塔爾原本想去月光流畔的白色建築物内看看,但被虞影溯攔了下來。這座充斥着水精靈氣息的噴泉能夠成為一層僞裝,雖然并不确定凰笙是否能從他們身上感受到泠茵的氣息,但小心行事總沒錯。
虞影溯無法直接從凰笙的臉上讀取他想要的答案,但他不認同塔爾會是那個半隻腳踏在死亡線上的人。
“她回頭之後用法術跟我說了句話,”塔爾突然說,“說我的靈魂正在被另一半的血脈侵占,但不知道是好是壞。
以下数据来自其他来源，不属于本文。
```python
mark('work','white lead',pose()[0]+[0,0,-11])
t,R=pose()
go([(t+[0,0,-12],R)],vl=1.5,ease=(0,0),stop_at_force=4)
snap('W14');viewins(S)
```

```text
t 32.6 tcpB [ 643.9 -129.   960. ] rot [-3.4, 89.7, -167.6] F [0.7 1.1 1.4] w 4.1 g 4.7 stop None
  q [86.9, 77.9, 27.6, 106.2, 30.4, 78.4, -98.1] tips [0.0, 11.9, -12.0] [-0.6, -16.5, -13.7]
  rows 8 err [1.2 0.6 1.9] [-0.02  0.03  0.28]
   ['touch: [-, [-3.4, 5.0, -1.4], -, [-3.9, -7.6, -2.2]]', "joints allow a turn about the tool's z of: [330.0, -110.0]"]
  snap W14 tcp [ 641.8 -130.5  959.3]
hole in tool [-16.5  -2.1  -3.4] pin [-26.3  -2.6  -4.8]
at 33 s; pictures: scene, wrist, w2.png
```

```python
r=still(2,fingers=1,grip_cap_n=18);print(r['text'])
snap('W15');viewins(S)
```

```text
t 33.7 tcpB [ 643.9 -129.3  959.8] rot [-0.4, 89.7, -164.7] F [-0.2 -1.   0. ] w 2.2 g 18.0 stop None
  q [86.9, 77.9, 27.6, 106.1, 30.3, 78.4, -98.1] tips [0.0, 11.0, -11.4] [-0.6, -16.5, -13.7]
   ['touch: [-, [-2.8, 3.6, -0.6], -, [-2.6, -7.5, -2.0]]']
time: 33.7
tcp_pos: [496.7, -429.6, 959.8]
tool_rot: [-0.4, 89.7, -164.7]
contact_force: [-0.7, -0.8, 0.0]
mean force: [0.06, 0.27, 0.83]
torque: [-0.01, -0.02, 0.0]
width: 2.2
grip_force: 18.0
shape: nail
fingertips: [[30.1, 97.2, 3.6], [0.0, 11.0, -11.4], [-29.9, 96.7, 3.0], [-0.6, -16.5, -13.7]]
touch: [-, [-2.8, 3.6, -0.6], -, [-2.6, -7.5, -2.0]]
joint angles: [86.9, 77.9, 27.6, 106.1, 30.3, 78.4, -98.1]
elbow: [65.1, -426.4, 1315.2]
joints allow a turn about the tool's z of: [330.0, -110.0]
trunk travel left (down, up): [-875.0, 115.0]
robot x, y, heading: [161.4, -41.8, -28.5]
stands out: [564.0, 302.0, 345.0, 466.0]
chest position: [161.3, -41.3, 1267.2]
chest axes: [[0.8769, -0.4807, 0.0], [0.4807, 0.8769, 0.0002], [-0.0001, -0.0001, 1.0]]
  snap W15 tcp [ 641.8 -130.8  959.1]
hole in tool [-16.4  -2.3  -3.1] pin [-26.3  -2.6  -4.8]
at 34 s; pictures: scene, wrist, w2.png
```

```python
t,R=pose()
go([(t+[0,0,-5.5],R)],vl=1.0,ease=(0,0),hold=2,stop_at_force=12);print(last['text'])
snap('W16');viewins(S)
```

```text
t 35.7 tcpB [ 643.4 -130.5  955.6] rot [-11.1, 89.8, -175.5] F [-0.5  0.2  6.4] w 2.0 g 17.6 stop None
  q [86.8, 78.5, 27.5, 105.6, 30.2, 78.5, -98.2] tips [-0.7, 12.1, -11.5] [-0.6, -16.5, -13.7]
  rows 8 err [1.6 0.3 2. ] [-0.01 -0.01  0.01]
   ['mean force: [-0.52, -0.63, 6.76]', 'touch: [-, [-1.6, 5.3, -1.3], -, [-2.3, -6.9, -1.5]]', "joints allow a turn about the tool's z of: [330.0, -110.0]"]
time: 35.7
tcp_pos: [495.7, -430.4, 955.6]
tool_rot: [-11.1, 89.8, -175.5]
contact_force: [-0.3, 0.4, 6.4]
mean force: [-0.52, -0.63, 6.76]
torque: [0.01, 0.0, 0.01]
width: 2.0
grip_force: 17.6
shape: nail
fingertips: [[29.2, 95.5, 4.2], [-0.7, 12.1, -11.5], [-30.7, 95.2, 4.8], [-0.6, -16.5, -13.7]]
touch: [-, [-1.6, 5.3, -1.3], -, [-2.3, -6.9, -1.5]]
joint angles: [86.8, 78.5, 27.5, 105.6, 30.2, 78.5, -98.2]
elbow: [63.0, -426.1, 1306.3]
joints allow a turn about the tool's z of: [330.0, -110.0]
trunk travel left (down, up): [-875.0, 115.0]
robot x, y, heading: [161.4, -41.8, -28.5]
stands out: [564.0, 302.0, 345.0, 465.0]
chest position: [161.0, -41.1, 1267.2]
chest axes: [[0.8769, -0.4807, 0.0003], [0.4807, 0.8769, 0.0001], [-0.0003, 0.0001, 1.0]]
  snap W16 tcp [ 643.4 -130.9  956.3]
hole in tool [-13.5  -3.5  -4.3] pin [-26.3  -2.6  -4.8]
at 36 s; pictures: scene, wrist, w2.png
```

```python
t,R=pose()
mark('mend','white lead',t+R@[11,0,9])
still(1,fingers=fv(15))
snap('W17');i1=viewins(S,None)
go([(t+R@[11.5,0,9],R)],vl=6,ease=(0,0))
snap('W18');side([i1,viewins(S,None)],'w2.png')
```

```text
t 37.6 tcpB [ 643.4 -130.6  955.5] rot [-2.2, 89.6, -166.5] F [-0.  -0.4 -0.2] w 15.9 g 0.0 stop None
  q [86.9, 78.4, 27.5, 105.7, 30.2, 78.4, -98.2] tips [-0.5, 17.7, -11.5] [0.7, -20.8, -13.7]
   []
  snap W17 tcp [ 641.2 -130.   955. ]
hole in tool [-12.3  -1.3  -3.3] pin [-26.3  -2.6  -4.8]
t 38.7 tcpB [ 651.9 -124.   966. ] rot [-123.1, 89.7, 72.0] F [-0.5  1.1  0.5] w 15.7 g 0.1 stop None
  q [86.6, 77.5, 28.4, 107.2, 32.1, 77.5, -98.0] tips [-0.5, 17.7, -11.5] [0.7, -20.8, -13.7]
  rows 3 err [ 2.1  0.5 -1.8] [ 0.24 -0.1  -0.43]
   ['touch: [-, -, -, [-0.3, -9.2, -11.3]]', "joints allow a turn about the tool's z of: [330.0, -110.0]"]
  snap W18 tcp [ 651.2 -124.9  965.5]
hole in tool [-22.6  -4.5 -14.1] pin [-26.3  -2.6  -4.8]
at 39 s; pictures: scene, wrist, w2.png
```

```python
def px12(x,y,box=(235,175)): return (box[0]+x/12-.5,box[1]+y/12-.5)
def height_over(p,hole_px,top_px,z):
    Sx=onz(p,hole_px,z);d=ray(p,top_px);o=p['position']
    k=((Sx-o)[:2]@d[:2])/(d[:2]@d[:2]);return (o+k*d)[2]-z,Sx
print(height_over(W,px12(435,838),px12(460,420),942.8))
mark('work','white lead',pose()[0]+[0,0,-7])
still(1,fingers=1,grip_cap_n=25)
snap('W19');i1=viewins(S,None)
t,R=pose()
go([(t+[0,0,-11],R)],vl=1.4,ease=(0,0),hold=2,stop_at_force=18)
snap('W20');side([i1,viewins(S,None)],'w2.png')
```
”
“按理說,混血的身|體特性原本就應該有雙面性,尤其是占比各一半的,”虞影溯頓了頓,“是以前被什麼手段壓制住了?”
“可能吧。”
他們一步步朝着天街入口走去,皚皚白雪被狂風吹進了溫柔鄉,落在了塔爾的肩頭。虞影溯伸手捉走了那粒雪花,是個很規則的六邊形。
“還去玄逐歸家裡喝酒嗎?”
塔爾的腳步一頓。
“去,”他說,“如果他不讓我進去,那就再說。”
騎士總團的行動從午夜時分就已經開始,虞影溯和塔爾回到小屋時,尤金·霍姆蘭德宅邸的方向傳來了一聲巨響。濃煙裹挾着烈火點燃了破曉時分的夜空,那片地區位于皇城的繁華地帶,喧鬧的人聲不過多久便驚醒了睡夢中的琳琅天城。
帝師尤金藏匿吸血鬼的消息在清晨時分就成為了城中最大的新聞,那位名為阿蒙·費爾德裡恩的血族被扭送到了騎士總團的地牢之中,此後便銷聲匿迹。琳琅天城的居民們都知道那是個有去無回的地方,即使是血族也同樣如此。
但三日後的夜晚,荒鶴告訴他們阿蒙被雷恩帶回了霍姆蘭德本家。
“雷恩說他有大用,如果不放心可以随時查崗,”荒鶴苦笑着聳了聳肩,又道,“武器庫需要帶去西南的裝備已經準備得差不多了,貨運的隊伍會在年前就出發,阿諾德先生也會跟着一起去。”